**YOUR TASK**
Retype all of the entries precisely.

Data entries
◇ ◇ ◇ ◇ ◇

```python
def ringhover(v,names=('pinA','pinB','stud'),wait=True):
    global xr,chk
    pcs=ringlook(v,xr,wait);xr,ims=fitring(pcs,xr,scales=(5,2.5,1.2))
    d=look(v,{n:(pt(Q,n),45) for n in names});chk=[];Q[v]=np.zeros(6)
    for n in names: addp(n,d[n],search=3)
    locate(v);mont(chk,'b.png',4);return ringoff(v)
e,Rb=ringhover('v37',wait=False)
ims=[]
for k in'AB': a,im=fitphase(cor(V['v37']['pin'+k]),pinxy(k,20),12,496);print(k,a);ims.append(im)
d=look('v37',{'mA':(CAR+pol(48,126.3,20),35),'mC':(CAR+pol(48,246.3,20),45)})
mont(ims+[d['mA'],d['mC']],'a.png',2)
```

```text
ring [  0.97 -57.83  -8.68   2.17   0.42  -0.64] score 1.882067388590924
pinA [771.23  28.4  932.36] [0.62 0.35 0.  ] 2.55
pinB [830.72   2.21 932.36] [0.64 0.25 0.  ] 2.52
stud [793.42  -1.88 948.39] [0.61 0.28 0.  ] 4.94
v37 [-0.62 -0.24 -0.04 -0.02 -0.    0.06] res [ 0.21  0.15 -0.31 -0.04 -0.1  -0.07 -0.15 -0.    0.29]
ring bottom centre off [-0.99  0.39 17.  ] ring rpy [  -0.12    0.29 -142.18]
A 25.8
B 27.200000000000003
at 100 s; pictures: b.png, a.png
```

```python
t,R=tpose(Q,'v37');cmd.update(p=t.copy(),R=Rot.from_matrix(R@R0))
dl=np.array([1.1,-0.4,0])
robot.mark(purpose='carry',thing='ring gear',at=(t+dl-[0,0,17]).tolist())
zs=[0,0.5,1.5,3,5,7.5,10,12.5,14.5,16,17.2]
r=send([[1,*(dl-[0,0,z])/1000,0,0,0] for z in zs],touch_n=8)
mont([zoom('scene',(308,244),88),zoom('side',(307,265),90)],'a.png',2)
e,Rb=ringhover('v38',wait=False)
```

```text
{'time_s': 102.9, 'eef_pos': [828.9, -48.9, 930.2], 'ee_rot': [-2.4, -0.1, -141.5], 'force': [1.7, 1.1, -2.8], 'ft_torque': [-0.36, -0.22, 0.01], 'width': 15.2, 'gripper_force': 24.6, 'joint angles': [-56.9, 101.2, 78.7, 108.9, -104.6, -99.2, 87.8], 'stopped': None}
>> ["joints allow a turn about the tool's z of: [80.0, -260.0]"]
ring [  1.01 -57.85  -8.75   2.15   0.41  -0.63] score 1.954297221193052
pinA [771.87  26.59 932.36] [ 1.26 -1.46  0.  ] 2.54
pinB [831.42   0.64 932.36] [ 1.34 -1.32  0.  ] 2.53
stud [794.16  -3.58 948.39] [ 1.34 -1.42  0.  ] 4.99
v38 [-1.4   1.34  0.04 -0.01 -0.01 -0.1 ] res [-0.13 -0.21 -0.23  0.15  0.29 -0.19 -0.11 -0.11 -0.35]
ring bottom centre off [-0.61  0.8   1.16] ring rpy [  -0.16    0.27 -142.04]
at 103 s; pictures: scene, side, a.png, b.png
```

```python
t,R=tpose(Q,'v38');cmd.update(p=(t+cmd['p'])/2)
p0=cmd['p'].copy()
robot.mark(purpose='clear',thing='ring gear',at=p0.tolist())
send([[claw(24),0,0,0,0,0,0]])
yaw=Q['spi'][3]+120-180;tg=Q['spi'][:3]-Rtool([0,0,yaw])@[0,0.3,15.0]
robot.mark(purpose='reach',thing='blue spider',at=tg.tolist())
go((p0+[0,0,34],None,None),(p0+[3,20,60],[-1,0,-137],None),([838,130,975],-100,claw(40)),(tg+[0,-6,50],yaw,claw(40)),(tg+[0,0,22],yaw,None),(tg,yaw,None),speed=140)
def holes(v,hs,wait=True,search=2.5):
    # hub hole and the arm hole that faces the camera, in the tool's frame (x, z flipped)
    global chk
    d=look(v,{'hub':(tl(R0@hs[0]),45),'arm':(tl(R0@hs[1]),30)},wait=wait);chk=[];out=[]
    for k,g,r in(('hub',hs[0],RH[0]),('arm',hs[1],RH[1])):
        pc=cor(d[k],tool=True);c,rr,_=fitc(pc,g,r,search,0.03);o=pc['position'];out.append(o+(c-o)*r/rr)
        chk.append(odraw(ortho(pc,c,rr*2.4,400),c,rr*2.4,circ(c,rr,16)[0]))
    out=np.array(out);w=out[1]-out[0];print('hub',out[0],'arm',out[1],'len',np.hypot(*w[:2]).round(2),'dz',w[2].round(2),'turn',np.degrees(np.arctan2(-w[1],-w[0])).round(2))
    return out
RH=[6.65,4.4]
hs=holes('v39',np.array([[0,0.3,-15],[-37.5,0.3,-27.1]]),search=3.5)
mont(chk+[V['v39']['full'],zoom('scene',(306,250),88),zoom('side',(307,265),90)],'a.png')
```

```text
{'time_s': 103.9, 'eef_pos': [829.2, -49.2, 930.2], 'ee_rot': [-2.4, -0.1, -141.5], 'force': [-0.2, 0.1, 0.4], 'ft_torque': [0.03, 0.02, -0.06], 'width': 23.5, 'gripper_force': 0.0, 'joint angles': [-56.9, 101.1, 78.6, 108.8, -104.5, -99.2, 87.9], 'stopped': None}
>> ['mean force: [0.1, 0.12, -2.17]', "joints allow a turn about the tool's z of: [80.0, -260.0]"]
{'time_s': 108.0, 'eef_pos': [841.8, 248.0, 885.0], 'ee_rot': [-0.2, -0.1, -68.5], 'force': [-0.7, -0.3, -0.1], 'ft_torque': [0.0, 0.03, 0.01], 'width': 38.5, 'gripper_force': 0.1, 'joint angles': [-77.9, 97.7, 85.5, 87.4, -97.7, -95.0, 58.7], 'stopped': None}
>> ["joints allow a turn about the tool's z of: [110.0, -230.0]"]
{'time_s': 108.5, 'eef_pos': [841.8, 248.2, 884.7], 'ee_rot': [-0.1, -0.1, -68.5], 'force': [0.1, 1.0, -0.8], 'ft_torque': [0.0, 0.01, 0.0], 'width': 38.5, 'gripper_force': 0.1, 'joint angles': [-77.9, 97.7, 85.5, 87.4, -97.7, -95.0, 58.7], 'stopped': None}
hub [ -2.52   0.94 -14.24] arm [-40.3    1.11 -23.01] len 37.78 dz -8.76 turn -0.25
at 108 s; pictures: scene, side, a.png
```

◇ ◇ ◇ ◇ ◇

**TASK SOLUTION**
```python
def ringhover(v,names=('pinA','pinB','stud'),wait=True):
    global xr,chk
    pcs=ringlook(v,xr,wait);xr,ims=fitring(pcs,xr,scales=(5,2.5,1.2))
    d=look(v,{n:(pt(Q,n),45) for n in names});chk=[];Q[v]=np.zeros(6)
    for n in names: addp(n,d[n],search=3)
    locate(v);mont(chk,'b.png',4);return ringoff(v)
e,Rb=ringhover('v37',wait=False)
ims=[]
for k in'AB': a,im=fitphase(cor(V['v37']['pin'+k]),pinxy(k,20),12,496);print(k,a);ims.append(im)
d=look('v37',{'mA':(CAR+pol(48,126.3,20),35),'mC':(CAR+pol(48,246.3,20),45)})
mont(ims+[d['mA'],d['mC']],'a.png',2)
```

```text
ring [  0.97 -57.83  -8.68   2.17   0.42  -0.64] score 1.882067388590924
pinA [771.23  28.4  932.36] [0.62 0.35 0.  ] 2.55
pinB [830.72   2.21 932.36] [0.64 0.25 0.  ] 2.52
stud [793.42  -1.88 948.39] [0.61 0.28 0.  ] 4.94
v37 [-0.62 -0.24 -0.04 -0.02 -0.    0.06] res [ 0.21  0.15 -0.31 -0.04 -0.1  -0.07 -0.15 -0.    0.29]
ring bottom centre off [-0.99  0.39 17.  ] ring rpy [  -0.12    0.29 -142.18]
A 25.8
B 27.200000000000003
at 100 s; pictures: b.png, a.png
```

```python
t,R=tpose(Q,'v37');cmd.update(p=t.copy(),R=Rot.from_matrix(R@R0))
dl=np.array([1.1,-0.4,0])
robot.mark(purpose='carry',thing='ring gear',at=(t+dl-[0,0,17]).tolist())
zs=[0,0.5,1.5,3,5,7.5,10,12.5,14.5,16,17.2]
r=send([[1,*(dl-[0,0,z])/1000,0,0,0] for z in zs],touch_n=8)
mont([zoom('scene',(308,244),88),zoom('side',(307,265),90)],'a.png',2)
e,Rb=ringhover('v38',wait=False)
```

```text
{'time_s': 102.9, 'eef_pos': [828.9, -48.9, 930.2], 'ee_rot': [-2.4, -0.1, -141.5], 'force': [1.7, 1.1, -2.8], 'ft_torque': [-0.36, -0.22, 0.01], 'width': 15.2, 'gripper_force': 24.6, 'joint angles': [-56.9, 101.2, 78.7, 108.9, -104.6, -99.2, 87.8], 'stopped': None}
>> ["joints allow a turn about the tool's z of: [80.0, -260.0]"]
ring [  1.01 -57.85  -8.75   2.15   0.41  -0.63] score 1.954297221193052
pinA [771.87  26.59 932.36] [ 1.26 -1.46  0.  ] 2.54
pinB [831.42   0.64 932.36] [ 1.34 -1.32  0.  ] 2.53
stud [794.16  -3.58 948.39] [ 1.34 -1.42  0.  ] 4.99
v38 [-1.4   1.34  0.04 -0.01 -0.01 -0.1 ] res [-0.13 -0.21 -0.23  0.15  0.29 -0.19 -0.11 -0.11 -0.35]
ring bottom centre off [-0.61  0.8   1.16] ring rpy [  -0.16    0.27 -142.04]
at 103 s; pictures: scene, side, a.png, b.png
```

```python
t,R=tpose(Q,'v38');cmd.update(p=(t+cmd['p'])/2)
p0=cmd['p'].copy()
robot.mark(purpose='clear',thing='ring gear',at=p0.tolist())
send([[claw(24),0,0,0,0,0,0]])
yaw=Q['spi'][3]+120-180;tg=Q['spi'][:3]-Rtool([0,0,yaw])@[0,0.3,15.0]
robot.mark(purpose='reach',thing='blue spider',at=tg.tolist())
go((p0+[0,0,34],None,None),(p0+[3,20,60],[-1,0,-137],None),([838,130,975],-100,claw(40)),(tg+[0,-6,50],yaw,claw(40)),(tg+[0,0,22],yaw,None),(tg,yaw,None),speed=140)
def holes(v,hs,wait=True,search=2.5):
    # hub hole and the arm hole that faces the camera, in the tool's frame (x, z flipped)
    global chk
    d=look(v,{'hub':(tl(R0@hs[0]),45),'arm':(tl(R0@hs[1]),30)},wait=wait);chk=[];out=[]
    for k,g,r in(('hub',hs[0],RH[0]),('arm',hs[1],RH[1])):
        pc=cor(d[k],tool=True);c,rr,_=fitc(pc,g,r,search,0.03);o=pc['position'];out.append(o+(c-o)*r/rr)
        chk.append(odraw(ortho(pc,c,rr*2.4,400),c,rr*2.4,circ(c,rr,16)[0]))
    out=np.array(out);w=out[1]-out[0];print('hub',out[0],'arm',out[1],'len',np.hypot(*w[:2]).round(2),'dz',w[2].round(2),'turn',np.degrees(np.arctan2(-w[1],-w[0])).round(2))
    return out
RH=[6.65,4.4]
hs=holes('v39',np.array([[0,0.3,-15],[-37.5,0.3,-27.1]]),search=3.5)
mont(chk+[V['v39']['full'],zoom('scene',(306,250),88),zoom('side',(307,265),90)],'a.png')
```

```text
{'time_s': 103.9, 'eef_pos': [829.2, -49.2, 930.2], 'ee_rot': [-2.4, -0.1, -141.5], 'force': [-0.2, 0.1, 0.4], 'ft_torque': [0.03, 0.02, -0.06], 'width': 23.5, 'gripper_force': 0.0, 'joint angles': [-56.9, 101.1, 78.6, 108.8, -104.5, -99.2, 87.9], 'stopped': None}
>> ['mean force: [0.1, 0.12, -2.17]', "joints allow a turn about the tool's z of: [80.0, -260.0]"]
{'time_s': 108.0, 'eef_pos': [841.8, 248.0, 885.0], 'ee_rot': [-0.2, -0.1, -68.5], 'force': [-0.7, -0.3, -0.1], 'ft_torque': [0.0, 0.03, 0.01], 'width': 38.5, 'gripper_force': 0.1, 'joint angles': [-77.9, 97.7, 85.5, 87.4, -97.7, -95.0, 58.7], 'stopped': None}
>> ["joints allow a turn about the tool's z of: [110.0, -230.0]"]
{'time_s': 108.5, 'eef_pos': [841.8, 248.2, 884.7], 'ee_rot': [-0.1, -0.1, -68.5], 'force': [0.1, 1.0, -0.8], 'ft_torque': [0.0, 0.01, 0.0], 'width': 38.5, 'gripper_force': 0.1, 'joint angles': [-77.9, 97.7, 85.5, 87.4, -97.7, -95.0, 58.7], 'stopped': None}
hub [ -2.52   0.94 -14.24] arm [-40.3    1.11 -23.01] len 37.78 dz -8.76 turn -0.25
at 108 s; pictures: scene, side, a.png
```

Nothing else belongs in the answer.